Klapdor, R, Fenner, C
Anticancer research. 2000;(6D):5209-12
Abstract
Following the concept that the actual survival of pancreatic cancer patients can only be significantly improved by sequential poly-chemotherapy (EOSPC) in order to add one or two further progression free-survival times (PFST), in addition to the potential antitumoral effects of a first- or second-line therapy we studied the therapeutic efficacy of a third- or fourth-line chemotherapy with irinotecan alone, or in combination with oxaliplatin and high dose 5-FU/FA respectively, in a pilot study in 17 patients. Follow-up was performed on the basis of clinical investigations, imaging methods and the course of tumor markers, mainly CT and CA 19-9. The overall response rate in these cases of third/fourth-line therapies was 1 PR, 4 MR, 6 SD in the imaging methods compared to 5 PR, 2 MR and 5 SD on the basis of the tumor marker courses in the serum.

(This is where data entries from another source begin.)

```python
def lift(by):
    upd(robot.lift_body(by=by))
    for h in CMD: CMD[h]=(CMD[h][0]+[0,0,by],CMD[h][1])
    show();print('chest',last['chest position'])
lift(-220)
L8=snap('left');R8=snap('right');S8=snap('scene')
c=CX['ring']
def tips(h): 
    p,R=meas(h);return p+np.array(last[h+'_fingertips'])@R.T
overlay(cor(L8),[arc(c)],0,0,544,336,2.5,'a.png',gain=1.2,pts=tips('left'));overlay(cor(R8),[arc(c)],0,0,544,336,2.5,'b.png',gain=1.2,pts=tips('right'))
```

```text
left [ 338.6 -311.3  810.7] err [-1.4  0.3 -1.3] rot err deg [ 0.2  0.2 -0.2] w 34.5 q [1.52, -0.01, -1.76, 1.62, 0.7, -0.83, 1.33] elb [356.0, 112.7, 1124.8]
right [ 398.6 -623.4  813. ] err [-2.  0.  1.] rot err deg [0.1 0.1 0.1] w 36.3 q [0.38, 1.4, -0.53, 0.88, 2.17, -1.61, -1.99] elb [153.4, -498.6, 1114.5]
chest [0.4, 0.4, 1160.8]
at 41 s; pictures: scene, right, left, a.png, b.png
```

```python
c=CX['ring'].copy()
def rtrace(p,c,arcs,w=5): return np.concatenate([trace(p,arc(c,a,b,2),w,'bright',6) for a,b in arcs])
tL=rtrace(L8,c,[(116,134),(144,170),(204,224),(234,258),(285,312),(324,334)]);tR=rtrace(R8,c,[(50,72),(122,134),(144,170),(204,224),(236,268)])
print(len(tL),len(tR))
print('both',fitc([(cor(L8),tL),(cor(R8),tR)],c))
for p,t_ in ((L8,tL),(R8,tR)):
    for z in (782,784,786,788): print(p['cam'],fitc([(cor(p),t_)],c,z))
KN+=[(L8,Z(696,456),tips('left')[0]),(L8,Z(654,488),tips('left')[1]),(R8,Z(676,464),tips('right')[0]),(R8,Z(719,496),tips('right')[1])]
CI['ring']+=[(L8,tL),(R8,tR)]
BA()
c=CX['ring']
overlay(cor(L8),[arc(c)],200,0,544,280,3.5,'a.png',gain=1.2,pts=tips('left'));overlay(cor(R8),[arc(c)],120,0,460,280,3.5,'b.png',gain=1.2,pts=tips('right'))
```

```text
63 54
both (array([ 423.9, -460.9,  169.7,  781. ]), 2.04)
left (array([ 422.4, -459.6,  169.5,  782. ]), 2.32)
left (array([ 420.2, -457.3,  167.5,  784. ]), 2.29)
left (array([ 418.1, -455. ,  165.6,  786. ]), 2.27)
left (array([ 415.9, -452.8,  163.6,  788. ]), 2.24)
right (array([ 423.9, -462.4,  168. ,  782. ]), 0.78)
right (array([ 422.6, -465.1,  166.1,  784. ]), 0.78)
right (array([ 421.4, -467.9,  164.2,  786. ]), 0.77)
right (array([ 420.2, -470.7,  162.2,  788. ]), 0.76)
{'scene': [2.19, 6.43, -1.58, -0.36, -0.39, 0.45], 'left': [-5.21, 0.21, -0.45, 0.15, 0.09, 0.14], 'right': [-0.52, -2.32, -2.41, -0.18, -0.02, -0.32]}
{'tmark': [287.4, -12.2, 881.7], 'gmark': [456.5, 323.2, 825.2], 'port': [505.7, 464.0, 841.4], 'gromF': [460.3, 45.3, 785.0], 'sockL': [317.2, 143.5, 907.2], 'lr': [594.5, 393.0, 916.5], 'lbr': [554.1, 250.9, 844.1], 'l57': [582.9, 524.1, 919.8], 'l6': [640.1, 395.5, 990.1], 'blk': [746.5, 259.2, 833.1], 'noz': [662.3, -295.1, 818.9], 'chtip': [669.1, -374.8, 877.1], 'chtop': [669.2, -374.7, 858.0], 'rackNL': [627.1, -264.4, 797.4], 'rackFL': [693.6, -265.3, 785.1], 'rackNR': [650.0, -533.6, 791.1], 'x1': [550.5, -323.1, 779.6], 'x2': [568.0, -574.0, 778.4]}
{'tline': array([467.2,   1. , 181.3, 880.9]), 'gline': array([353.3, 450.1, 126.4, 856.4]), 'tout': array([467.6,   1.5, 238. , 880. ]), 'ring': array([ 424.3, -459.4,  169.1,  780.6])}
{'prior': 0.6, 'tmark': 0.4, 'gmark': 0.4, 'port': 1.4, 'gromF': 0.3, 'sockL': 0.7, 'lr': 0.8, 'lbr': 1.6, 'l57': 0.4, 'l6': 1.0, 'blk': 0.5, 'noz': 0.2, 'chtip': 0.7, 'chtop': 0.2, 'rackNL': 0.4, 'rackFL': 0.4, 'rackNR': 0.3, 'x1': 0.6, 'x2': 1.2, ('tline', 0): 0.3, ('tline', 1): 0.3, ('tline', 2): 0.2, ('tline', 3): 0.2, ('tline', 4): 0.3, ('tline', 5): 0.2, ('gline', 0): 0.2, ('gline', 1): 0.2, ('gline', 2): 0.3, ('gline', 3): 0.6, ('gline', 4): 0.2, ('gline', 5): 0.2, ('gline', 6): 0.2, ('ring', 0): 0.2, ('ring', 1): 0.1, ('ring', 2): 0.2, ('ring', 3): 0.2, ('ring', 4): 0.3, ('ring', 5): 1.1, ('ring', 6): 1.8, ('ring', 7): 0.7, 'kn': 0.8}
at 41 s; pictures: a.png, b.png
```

The median PFST amounted to 4 months. Side effects could be seen as reported in the literature. Only in 1 patient did treatment have to be stopped due to irinotecan-induced gastrointestinal symptoms. Our data might suggest that combinations are more effective than irinotecan alone. However, further studies have to demonstrate whether irinotecan alone or in combination with e.g. oxaliplatin and 5-FU/FA will be more effective. The results suggested that irinotecan alone or in combination might also be used as third- and fourth-line therapeutical trials in exocrine pancreatic cancer in order to improve the survival time of these patients based on efficacy orientated sequential poly-chemotherapy (EOSPC).